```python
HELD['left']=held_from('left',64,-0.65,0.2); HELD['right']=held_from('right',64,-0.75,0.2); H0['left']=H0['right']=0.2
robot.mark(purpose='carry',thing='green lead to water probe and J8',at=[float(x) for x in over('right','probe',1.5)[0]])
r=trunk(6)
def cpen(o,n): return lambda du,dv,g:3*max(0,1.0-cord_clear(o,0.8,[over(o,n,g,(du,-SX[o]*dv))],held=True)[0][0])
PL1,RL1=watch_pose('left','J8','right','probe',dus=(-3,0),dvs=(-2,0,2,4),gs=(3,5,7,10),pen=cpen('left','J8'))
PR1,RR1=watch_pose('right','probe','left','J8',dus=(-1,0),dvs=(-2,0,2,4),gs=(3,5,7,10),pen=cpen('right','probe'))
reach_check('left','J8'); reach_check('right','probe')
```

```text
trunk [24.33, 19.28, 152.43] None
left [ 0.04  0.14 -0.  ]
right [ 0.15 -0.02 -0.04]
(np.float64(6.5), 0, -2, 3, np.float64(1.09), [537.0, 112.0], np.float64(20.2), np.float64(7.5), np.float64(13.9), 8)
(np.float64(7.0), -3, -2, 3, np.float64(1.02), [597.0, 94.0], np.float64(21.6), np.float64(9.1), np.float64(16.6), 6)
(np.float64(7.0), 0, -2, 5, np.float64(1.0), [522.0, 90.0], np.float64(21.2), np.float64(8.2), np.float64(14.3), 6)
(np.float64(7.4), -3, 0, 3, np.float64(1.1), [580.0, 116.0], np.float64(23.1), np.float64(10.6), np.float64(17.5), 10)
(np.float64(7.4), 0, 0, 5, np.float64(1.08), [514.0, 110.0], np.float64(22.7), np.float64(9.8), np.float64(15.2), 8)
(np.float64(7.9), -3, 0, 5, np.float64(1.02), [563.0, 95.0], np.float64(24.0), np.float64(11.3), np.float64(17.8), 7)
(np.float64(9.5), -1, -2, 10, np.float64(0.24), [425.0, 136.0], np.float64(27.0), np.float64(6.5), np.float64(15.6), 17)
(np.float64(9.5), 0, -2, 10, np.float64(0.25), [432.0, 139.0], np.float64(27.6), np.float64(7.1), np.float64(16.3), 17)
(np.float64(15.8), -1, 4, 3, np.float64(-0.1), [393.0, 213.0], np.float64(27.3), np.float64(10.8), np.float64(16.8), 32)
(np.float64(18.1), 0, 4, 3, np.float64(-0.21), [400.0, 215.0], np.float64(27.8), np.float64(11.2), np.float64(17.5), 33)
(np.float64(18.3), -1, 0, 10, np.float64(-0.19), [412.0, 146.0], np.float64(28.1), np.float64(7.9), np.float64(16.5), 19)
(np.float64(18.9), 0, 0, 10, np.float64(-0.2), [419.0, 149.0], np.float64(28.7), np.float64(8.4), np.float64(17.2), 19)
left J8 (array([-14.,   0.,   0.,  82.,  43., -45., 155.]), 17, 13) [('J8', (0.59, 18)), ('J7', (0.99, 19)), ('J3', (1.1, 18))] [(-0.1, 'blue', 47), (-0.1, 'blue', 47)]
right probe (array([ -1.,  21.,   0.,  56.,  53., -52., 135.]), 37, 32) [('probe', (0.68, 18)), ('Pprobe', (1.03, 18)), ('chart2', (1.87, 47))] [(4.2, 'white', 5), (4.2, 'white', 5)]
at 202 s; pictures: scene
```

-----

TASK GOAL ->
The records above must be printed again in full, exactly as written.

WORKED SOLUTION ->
```python
HELD['left']=held_from('left',64,-0.65,0.2); HELD['right']=held_from('right',64,-0.75,0.2); H0['left']=H0['right']=0.2
robot.mark(purpose='carry',thing='green lead to water probe and J8',at=[float(x) for x in over('right','probe',1.5)[0]])
r=trunk(6)
def cpen(o,n): return lambda du,dv,g:3*max(0,1.0-cord_clear(o,0.8,[over(o,n,g,(du,-SX[o]*dv))],held=True)[0][0])
PL1,RL1=watch_pose('left','J8','right','probe',dus=(-3,0),dvs=(-2,0,2,4),gs=(3,5,7,10),pen=cpen('left','J8'))
PR1,RR1=watch_pose('right','probe','left','J8',dus=(-1,0),dvs=(-2,0,2,4),gs=(3,5,7,10),pen=cpen('right','probe'))
reach_check('left','J8'); reach_check('right','probe')
```

```text
trunk [24.33, 19.28, 152.43] None
left [ 0.04  0.14 -0.  ]
right [ 0.15 -0.02 -0.04]
(np.float64(6.5), 0, -2, 3, np.float64(1.09), [537.0, 112.0], np.float64(20.2), np.float64(7.5), np.float64(13.9), 8)
(np.float64(7.0), -3, -2, 3, np.float64(1.02), [597.0, 94.0], np.float64(21.6), np.float64(9.1), np.float64(16.6), 6)
(np.float64(7.0), 0, -2, 5, np.float64(1.0), [522.0, 90.0], np.float64(21.2), np.float64(8.2), np.float64(14.3), 6)
(np.float64(7.4), -3, 0, 3, np.float64(1.1), [580.0, 116.0], np.float64(23.1), np.float64(10.6), np.float64(17.5), 10)
(np.float64(7.4), 0, 0, 5, np.float64(1.08), [514.0, 110.0], np.float64(22.7), np.float64(9.8), np.float64(15.2), 8)
(np.float64(7.9), -3, 0, 5, np.float64(1.02), [563.0, 95.0], np.float64(24.0), np.float64(11.3), np.float64(17.8), 7)
(np.float64(9.5), -1, -2, 10, np.float64(0.24), [425.0, 136.0], np.float64(27.0), np.float64(6.5), np.float64(15.6), 17)
(np.float64(9.5), 0, -2, 10, np.float64(0.25), [432.0, 139.0], np.float64(27.6), np.float64(7.1), np.float64(16.3), 17)
(np.float64(15.8), -1, 4, 3, np.float64(-0.1), [393.0, 213.0], np.float64(27.3), np.float64(10.8), np.float64(16.8), 32)
(np.float64(18.1), 0, 4, 3, np.float64(-0.21), [400.0, 215.0], np.float64(27.8), np.float64(11.2), np.float64(17.5), 33)
(np.float64(18.3), -1, 0, 10, np.float64(-0.19), [412.0, 146.0], np.float64(28.1), np.float64(7.9), np.float64(16.5), 19)
(np.float64(18.9), 0, 0, 10, np.float64(-0.2), [419.0, 149.0], np.float64(28.7), np.float64(8.4), np.float64(17.2), 19)
left J8 (array([-14.,   0.,   0.,  82.,  43., -45., 155.]), 17, 13) [('J8', (0.59, 18)), ('J7', (0.99, 19)), ('J3', (1.1, 18))] [(-0.1, 'blue', 47), (-0.1, 'blue', 47)]
right probe (array([ -1.,  21.,   0.,  56.,  53., -52., 135.]), 37, 32) [('probe', (0.68, 18)), ('Pprobe', (1.03, 18)), ('chart2', (1.87, 47))] [(4.2, 'white', 5), (4.2, 'white', 5)]
at 202 s; pictures: scene
```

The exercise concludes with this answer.